The Best Romano Cheese Easter Bread
Rabbit Hole Distillery
Also called "Crescia al Formaggio" - this Easter bread is a classic Italian favorite. While still somewhat new to the west, it is enjoyed throughout Italy and much of Europe as an Easter tradition. It can be made in two bread loaf pans, or a round bundt pan.
Pro tip: Use an ice cream scooper to fill the pan, and intentionally leave the scooped dough as is in the pan. This will give the bread a "braided" look and that extra little "artesian" feel.
1 cup warm milk (110 degrees F/45 degrees C)
2 (.25 ounce) packages active dry yeast
2 1/2 cups all-purpose flour
1 1/2 cups grated Romano cheese + another 1/2 cup for garnish
1 tablespoon butter, softened
1 egg white
In a small bowl, dissolve yeast in warm milk.
Let stand until creamy, about 10 minutes.

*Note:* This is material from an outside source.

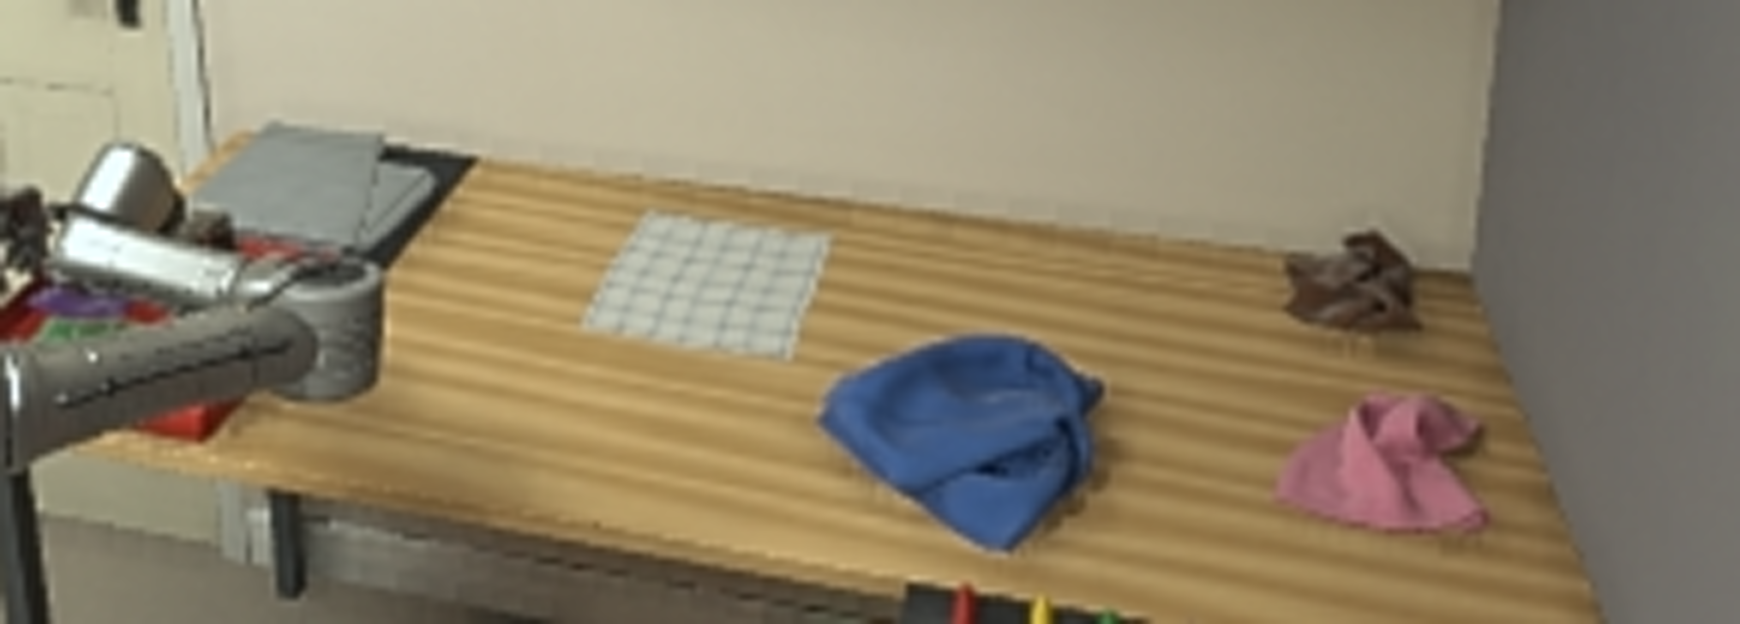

Lightly grease two 9x5 inch loaf pans.
In a large bowl, combine the yeast mixture with the flour, eggs, cheese and butter; beat well.
Scoop dough into prepared loaf pans.
Cover and let rise for 30 minutes, or until nearly doubled.

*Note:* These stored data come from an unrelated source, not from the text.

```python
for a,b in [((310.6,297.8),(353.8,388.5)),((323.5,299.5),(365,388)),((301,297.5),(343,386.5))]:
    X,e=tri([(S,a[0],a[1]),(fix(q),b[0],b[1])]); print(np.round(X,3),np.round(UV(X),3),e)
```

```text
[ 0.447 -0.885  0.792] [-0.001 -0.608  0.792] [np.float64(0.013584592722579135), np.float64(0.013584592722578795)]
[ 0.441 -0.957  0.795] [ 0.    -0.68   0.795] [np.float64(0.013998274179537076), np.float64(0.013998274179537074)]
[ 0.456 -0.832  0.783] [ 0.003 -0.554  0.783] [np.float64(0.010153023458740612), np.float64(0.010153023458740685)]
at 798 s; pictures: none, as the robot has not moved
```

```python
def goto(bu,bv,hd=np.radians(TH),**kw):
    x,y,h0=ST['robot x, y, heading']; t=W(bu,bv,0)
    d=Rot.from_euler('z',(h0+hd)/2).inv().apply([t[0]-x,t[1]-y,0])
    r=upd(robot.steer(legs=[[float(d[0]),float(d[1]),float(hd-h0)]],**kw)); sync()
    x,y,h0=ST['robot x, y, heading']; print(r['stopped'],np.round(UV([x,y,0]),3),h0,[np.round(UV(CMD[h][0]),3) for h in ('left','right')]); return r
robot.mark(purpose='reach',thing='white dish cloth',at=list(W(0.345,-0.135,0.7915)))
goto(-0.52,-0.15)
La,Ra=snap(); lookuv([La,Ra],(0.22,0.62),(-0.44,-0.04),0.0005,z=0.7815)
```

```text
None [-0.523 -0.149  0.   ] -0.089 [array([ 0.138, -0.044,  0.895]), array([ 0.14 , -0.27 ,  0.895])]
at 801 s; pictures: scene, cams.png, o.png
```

Preheat oven to 350 degrees F (175 degrees C).
Bake in preheated oven for 60 minutes, or until loaves are golden brown and sound hollow when their bottoms are tapped.
Remove from pans and place on a wire rack to cool.
Sprinkle remaining 1/2 cup Romano cheese on top of warm loaves. Let cool, and slice thinly.
Top with butter, or use for your next Italian deli sandwich!